Do you self-google? I do it. You should, too. In fact, I encourage all bloggers to Google themselves and I can see various reasons why you should do it.
1. Know who’s talking about you.
Usually, when people quote you in their blogs, they link to your post. Doing that, you’re instantly given notice that someone’s talking about you. However, not everyone follows the practice. In fact, when I self-googled a few days ago, I found out a web site has posted a rebuttal of one of my articles for another blog. If I didn’t perform a search on my name, I wouldn’t have known about it. It’s always best to know if anyone’s referring to you so you can post your rebuttal of the rebuttal or even just to know in general, what people think about you. You’d be surprised. I’ve seen people talk about top bloggers in big forums without linking back to them. And let’s just say, the comments aren’t always flattering.

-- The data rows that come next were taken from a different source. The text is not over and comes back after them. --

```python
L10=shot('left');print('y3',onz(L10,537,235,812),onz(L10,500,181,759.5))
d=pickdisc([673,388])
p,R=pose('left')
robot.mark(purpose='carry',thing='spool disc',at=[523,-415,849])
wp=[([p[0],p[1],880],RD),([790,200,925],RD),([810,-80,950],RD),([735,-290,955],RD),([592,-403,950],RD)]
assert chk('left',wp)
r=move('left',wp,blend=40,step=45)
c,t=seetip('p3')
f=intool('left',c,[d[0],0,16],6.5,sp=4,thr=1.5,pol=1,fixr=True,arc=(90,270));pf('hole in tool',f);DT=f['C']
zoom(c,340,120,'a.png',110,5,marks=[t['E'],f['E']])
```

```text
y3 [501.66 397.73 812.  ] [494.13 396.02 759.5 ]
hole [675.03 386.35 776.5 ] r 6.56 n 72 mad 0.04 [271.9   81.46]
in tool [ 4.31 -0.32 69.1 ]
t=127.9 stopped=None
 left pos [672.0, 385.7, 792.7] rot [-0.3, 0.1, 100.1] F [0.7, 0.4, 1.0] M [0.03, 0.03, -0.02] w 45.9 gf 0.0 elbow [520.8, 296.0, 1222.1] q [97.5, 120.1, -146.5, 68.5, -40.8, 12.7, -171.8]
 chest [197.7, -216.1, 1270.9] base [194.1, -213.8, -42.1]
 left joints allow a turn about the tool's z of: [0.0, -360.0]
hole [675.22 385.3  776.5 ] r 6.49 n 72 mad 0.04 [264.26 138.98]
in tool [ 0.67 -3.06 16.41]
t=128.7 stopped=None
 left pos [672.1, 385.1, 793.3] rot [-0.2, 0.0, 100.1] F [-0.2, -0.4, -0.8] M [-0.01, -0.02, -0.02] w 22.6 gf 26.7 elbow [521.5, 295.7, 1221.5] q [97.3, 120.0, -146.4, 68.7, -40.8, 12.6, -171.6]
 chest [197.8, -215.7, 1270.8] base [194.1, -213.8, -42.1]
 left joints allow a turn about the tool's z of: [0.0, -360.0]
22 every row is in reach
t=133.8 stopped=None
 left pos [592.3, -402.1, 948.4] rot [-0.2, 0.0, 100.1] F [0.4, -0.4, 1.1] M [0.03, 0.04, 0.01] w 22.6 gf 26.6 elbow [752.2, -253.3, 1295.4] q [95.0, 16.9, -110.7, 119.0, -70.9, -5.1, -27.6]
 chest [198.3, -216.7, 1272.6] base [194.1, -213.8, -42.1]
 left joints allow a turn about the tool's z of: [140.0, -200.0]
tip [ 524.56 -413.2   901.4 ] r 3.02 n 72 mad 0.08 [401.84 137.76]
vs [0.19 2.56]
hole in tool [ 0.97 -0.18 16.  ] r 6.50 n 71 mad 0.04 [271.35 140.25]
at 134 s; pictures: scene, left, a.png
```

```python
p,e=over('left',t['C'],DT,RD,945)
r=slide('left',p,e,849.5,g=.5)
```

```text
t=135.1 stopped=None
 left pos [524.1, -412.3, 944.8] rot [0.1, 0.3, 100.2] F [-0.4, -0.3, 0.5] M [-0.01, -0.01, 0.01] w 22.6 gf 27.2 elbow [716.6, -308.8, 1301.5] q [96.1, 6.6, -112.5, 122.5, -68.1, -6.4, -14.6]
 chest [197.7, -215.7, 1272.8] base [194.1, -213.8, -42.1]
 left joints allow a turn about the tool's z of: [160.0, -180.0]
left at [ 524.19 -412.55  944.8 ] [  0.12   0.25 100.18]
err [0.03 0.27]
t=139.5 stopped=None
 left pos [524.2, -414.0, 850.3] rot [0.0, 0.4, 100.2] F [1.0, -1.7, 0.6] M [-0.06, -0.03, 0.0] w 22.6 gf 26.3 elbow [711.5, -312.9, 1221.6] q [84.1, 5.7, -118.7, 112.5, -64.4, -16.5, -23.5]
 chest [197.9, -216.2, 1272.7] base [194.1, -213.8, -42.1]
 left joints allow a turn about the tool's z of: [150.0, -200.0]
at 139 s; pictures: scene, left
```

2. Know what other people see.
Have you applied for a gig recently? Chances are, the client or employer might do a search on you. Do you know what the client would find? When I first started applying for freelance jobs, unbeknownst to me, a query of my name results in several links to social networking sites, irrelevant forums, personal blogs and the like. Do you really want other people to see all those? What if you have embarrassing personal posts? Or a long-forgotten comment in a forum where you’ve behaved badly? When I first performed a Google search on my own name and found out I had several results from forums and blogs when I was much, MUCH younger, I went to work and deleted blog posts and comments. I was lucky enough I could do so. Some forums don’t allow you to delete anything you’ve written after a particular time.
3. Gauge the Popularity of your Blog
As was said earlier, when people link to you, it’ll be easy to say who talks about you. There are more who won’t link to you and mention you in passing, however. When people mention you in passing, and frequently at that too, you could lump those instances with the number of back links to get a glimpse of your blog’s popularity.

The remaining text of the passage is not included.